Russia’s potential retaliation by cutting off gas supplies will lead to a surge in inflation and a sharp contraction across most European markets
As we predicted soon after the invasion, the EU has enacted sanctions on Russian oil. MNCs should expect a significant softening in demand opportunities and, in some cases, are likely to see a contraction across several key European markets. While Q1 2022 has likely been a strong quarter for firms, rising external challenges and an impending economic shock suggest that MNCs should revisit their customer segmentation strategies and focus on consumer and industrial segments that will be more resilient to the expected surge in inflation.

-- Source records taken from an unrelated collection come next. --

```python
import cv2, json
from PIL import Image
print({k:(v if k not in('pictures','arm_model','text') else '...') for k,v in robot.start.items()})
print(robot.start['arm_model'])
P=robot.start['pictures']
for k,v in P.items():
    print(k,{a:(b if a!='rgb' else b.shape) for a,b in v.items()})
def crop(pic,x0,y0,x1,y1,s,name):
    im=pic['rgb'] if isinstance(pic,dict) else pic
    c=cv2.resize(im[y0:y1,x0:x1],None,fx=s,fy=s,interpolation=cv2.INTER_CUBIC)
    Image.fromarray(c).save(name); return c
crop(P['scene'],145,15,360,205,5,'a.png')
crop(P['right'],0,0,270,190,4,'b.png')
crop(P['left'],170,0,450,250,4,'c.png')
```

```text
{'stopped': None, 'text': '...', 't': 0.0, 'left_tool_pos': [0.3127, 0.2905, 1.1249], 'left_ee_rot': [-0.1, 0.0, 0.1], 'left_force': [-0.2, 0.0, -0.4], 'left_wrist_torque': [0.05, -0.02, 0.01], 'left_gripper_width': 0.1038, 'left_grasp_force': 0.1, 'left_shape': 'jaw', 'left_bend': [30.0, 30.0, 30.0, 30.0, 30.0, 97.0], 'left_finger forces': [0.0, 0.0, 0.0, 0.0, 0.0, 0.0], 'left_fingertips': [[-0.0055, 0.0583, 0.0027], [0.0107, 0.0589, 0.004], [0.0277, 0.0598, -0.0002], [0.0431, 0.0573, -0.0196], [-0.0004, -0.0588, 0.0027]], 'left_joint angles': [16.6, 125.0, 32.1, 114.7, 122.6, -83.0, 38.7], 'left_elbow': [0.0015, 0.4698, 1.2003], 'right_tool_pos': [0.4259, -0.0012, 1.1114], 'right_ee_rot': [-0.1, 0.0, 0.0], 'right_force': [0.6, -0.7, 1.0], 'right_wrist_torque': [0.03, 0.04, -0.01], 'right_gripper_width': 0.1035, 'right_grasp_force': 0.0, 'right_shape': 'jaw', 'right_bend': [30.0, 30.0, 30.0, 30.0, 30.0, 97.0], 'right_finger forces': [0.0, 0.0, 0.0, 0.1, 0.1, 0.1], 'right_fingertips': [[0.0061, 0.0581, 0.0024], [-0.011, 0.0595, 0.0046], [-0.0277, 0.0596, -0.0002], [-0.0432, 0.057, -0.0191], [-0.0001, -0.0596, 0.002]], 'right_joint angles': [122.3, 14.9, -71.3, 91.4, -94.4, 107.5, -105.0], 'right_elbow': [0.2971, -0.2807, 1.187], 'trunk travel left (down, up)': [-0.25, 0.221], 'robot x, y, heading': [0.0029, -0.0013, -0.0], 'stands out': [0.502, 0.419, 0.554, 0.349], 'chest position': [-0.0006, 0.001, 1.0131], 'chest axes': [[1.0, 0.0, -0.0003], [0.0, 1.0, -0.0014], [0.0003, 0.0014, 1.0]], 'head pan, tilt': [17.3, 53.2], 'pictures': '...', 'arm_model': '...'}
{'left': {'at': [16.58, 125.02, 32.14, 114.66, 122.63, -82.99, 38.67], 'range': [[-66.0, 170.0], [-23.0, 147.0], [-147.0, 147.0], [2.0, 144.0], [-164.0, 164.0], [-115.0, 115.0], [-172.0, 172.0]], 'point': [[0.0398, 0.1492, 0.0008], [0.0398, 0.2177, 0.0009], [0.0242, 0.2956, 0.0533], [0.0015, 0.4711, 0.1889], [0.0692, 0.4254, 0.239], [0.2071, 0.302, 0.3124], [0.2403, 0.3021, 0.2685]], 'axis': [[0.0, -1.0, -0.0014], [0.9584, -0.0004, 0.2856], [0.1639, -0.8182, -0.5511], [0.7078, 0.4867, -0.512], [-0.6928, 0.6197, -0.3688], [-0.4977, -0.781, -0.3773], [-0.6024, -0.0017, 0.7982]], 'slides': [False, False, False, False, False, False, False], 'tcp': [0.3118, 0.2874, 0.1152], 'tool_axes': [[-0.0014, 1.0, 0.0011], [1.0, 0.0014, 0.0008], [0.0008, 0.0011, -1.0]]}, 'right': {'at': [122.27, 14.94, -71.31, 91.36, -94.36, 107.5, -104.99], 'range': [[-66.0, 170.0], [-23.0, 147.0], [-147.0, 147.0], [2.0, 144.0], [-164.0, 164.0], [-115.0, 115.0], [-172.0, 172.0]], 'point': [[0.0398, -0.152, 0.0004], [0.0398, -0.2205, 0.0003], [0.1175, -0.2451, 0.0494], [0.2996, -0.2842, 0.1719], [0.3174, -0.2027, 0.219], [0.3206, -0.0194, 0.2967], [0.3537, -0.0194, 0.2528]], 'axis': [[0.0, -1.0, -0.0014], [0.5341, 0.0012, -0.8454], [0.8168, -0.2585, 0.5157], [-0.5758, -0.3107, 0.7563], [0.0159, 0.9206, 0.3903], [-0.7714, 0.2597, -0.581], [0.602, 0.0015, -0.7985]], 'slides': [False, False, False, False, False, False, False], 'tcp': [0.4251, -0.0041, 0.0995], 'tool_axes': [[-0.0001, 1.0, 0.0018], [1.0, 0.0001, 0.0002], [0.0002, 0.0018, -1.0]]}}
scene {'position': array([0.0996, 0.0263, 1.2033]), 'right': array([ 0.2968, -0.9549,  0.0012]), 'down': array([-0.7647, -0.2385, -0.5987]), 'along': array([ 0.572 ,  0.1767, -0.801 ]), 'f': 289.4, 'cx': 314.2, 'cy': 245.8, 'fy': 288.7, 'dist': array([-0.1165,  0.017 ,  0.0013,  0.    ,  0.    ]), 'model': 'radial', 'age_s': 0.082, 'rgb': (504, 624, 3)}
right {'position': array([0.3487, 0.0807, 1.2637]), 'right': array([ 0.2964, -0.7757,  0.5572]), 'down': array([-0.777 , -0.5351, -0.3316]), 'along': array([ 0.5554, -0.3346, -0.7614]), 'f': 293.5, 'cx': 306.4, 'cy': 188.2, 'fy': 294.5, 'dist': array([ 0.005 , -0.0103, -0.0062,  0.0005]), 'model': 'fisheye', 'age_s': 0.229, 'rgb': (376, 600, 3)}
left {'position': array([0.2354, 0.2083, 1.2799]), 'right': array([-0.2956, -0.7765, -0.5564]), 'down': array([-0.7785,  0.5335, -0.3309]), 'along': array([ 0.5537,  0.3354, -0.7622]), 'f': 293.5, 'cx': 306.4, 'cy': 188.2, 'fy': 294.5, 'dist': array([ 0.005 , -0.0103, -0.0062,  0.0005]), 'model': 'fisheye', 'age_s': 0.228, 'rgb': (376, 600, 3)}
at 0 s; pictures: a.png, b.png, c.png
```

After over a month of debate, the EU agreed on a deal to end the import of shipped Russian oil (accounting for 66% of all imports of Russian oil into the EU) with immediate effect. Pipeline oil will still be permitted for now, in light of opposition from Hungary. The European Commission said the ban would affect an increasing share of oil in due time, as Germany and Poland (another 25% of Russian oil) are set to wind down pipeline imports to zero by the end of the year. The remaining 10% of Russian oil is likely to be curtailed in a future sanctions package. Russian gas exports are not a part of the sanctions package, but may be included in the future, while Moscow has threatened to cut off gas. Sberbank, Russia’s largest bank, was also cut off from SWIFT in this most recent sanctions package.
Russia may continue to maintain harsh capital controls to support the ruble and cut interest rates, as it has since the invasion, which has sustained consumer confidence while limiting energy export revenues in rubles and therefore budget revenues. Alternatively, Moscow can let the ruble weaken notably, further driving up inflation and hurting demand sentiment in order to protect export revenues and thus fiscal spending to support the declining economy. Most likely, the government will find a middle ground, weakening the ruble from its current highly overvalued rate but not drastically to cause economic panic domestically. In addition, having already noted that Russia is engaged in a proxy war with the West in Ukraine, Putin may effectively declare economic warfare against the EU and retaliate with a ban on gas exports, causing a severe rise in inflation across the continent.
The oil embargo also confirms our base case for European markets, which was contingent on the introduction of punitive measures on Russian energy. As such, most European markets will see contractions in H2 2022, with the depth of the recession severe enough in Germany, Italy, and the Netherlands that GDP for all of 2022 will be negative. The oil embargo will significantly increase energy prices across Europe, leading to a surge in inflationary pressures, and prompting additional government support to consumers. While some supply of oil remains, given that the sanctions do not affect imports via pipelines, the overall uptick in prices will still affect countries that have continued access to Russian supplies. Industrial output will also experience a notable shock, with many industrial sub-segments likely to reduce the number of working hours amid an acute rise in commodity costs and easing in both domestic and external demand.